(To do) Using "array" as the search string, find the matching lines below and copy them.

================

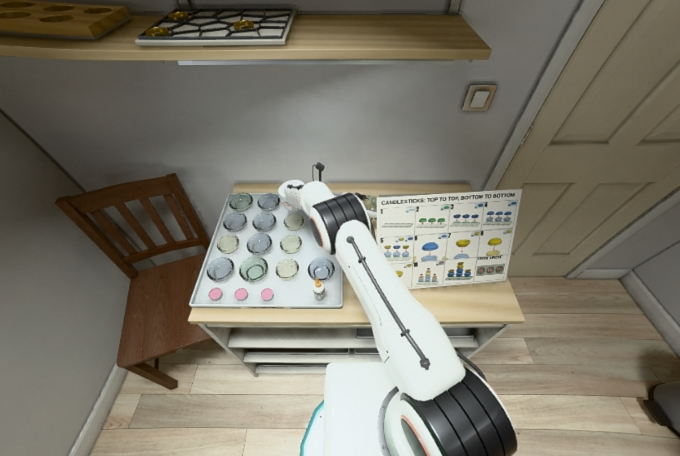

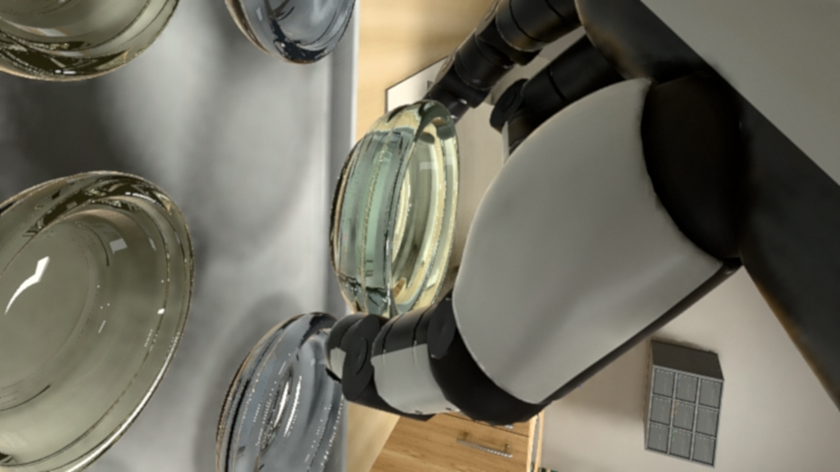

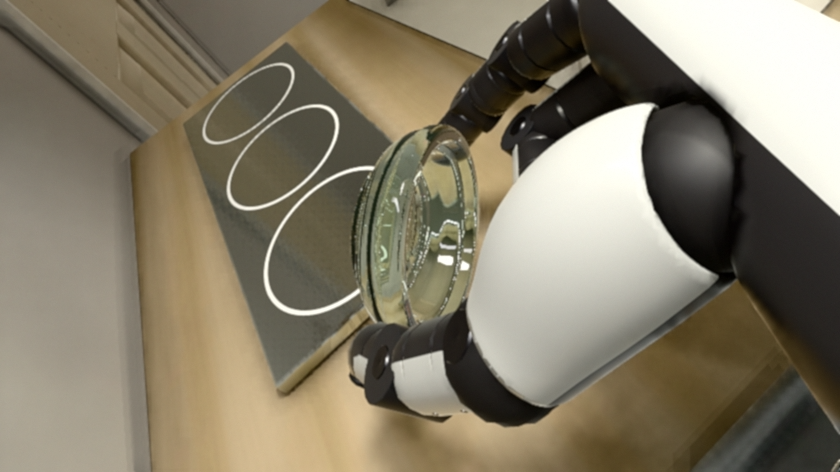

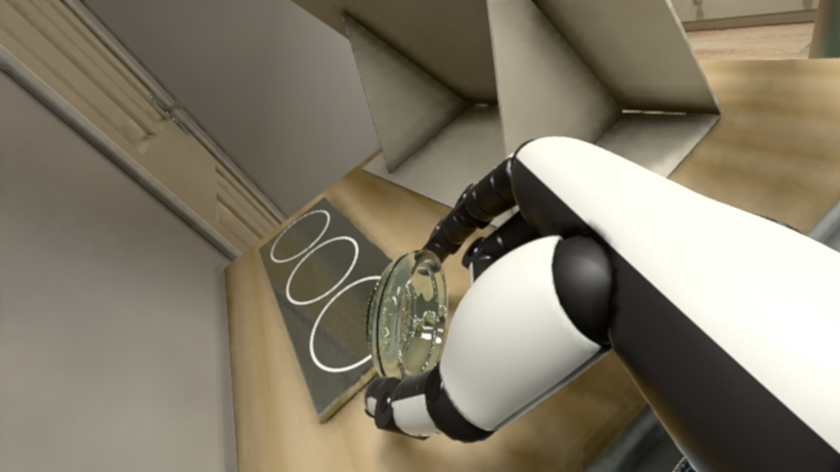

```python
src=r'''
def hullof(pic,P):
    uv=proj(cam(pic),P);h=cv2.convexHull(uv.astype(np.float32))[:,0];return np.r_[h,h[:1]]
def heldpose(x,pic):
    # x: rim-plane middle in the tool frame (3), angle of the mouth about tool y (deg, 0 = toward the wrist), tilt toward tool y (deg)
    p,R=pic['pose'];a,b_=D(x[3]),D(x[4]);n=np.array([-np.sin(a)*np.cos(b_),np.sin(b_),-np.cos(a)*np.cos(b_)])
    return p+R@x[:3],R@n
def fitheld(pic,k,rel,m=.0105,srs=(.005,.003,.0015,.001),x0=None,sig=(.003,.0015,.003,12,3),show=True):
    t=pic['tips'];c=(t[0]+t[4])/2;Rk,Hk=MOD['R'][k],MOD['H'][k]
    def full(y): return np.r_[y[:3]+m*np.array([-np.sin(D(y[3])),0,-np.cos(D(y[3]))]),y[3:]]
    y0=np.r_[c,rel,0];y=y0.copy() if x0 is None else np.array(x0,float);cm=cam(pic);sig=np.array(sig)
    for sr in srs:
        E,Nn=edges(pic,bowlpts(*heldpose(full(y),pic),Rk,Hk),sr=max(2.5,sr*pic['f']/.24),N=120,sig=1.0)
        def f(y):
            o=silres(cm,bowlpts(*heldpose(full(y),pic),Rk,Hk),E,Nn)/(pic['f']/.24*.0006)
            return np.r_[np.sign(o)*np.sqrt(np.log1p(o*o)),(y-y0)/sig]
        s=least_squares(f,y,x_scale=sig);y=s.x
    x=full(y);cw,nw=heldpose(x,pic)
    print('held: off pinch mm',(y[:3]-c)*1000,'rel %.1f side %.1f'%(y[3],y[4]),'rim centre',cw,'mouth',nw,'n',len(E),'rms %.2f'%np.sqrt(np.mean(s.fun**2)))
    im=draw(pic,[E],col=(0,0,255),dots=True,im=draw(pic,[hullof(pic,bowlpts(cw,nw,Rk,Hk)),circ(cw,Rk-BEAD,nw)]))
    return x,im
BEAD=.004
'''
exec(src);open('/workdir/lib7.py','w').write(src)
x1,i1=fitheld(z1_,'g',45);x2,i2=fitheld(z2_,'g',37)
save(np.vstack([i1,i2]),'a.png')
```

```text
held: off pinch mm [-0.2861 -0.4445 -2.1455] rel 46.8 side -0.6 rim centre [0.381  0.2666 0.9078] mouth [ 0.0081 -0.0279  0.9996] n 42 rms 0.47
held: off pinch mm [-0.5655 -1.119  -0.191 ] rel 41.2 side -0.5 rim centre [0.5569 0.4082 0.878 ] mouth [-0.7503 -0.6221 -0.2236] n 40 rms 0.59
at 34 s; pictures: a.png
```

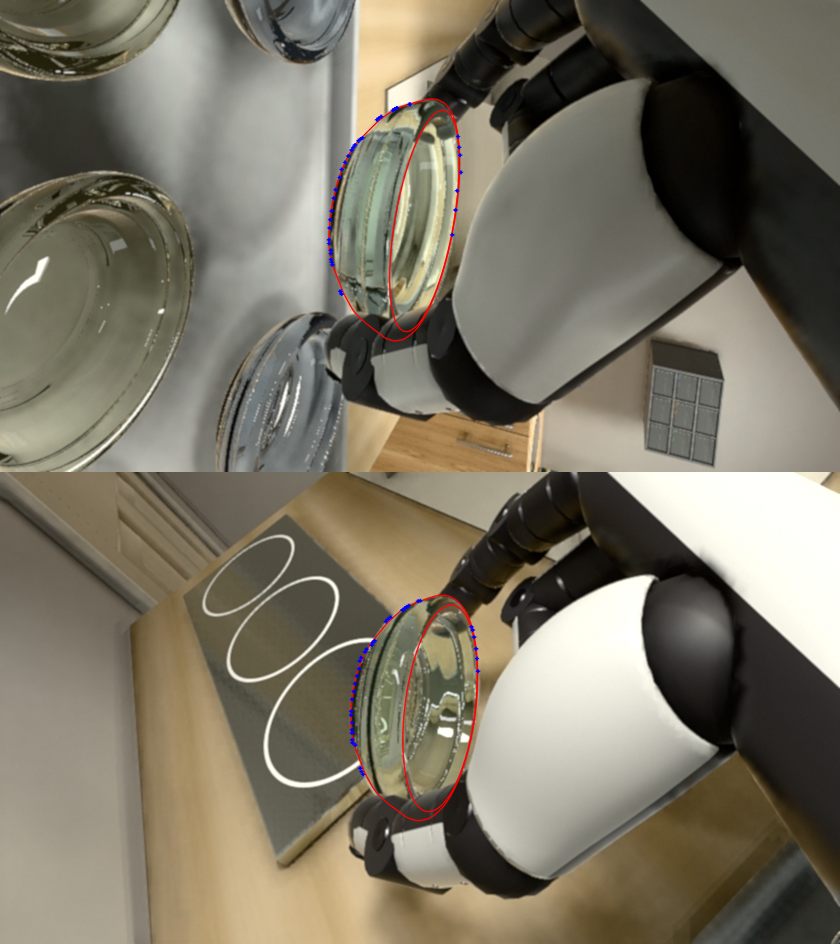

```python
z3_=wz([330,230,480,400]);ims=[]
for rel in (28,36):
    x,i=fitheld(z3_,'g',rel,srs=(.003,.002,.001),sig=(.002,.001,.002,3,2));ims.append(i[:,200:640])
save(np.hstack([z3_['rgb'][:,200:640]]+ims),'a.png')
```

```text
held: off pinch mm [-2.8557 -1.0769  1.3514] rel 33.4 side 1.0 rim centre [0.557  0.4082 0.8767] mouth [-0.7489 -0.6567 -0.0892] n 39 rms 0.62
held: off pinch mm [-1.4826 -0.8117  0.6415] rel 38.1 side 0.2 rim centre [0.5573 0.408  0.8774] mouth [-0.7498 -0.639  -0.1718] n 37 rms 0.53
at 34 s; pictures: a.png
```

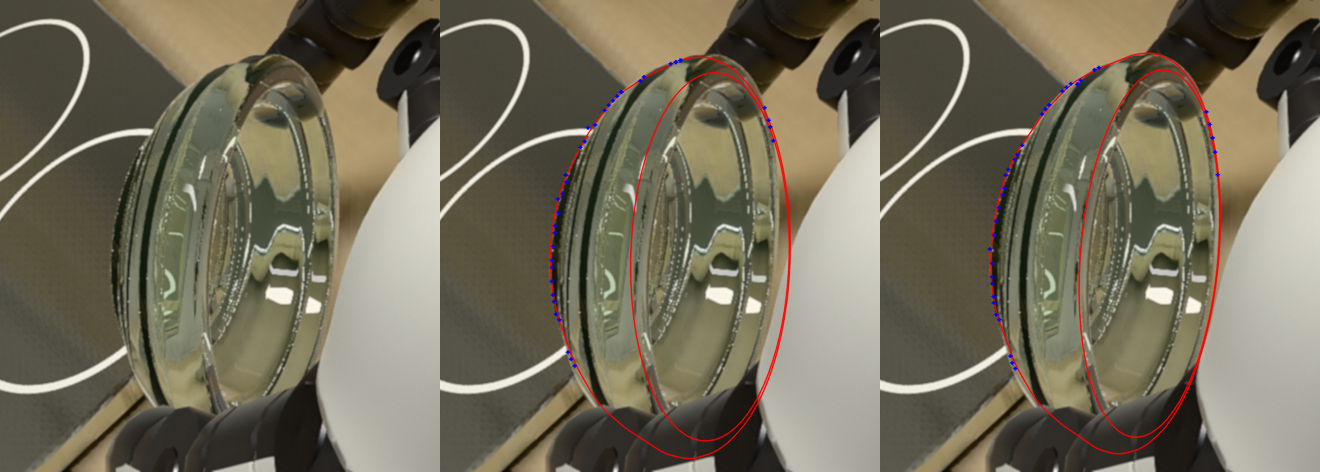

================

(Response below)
    p,R=pic['pose'];a,b_=D(x[3]),D(x[4]);n=np.array([-np.sin(a)*np.cos(b_),np.sin(b_),-np.cos(a)*np.cos(b_)])
    def full(y): return np.r_[y[:3]+m*np.array([-np.sin(D(y[3])),0,-np.cos(D(y[3]))]),y[3:]]
    y0=np.r_[c,rel,0];y=y0.copy() if x0 is None else np.array(x0,float);cm=cam(pic);sig=np.array(sig)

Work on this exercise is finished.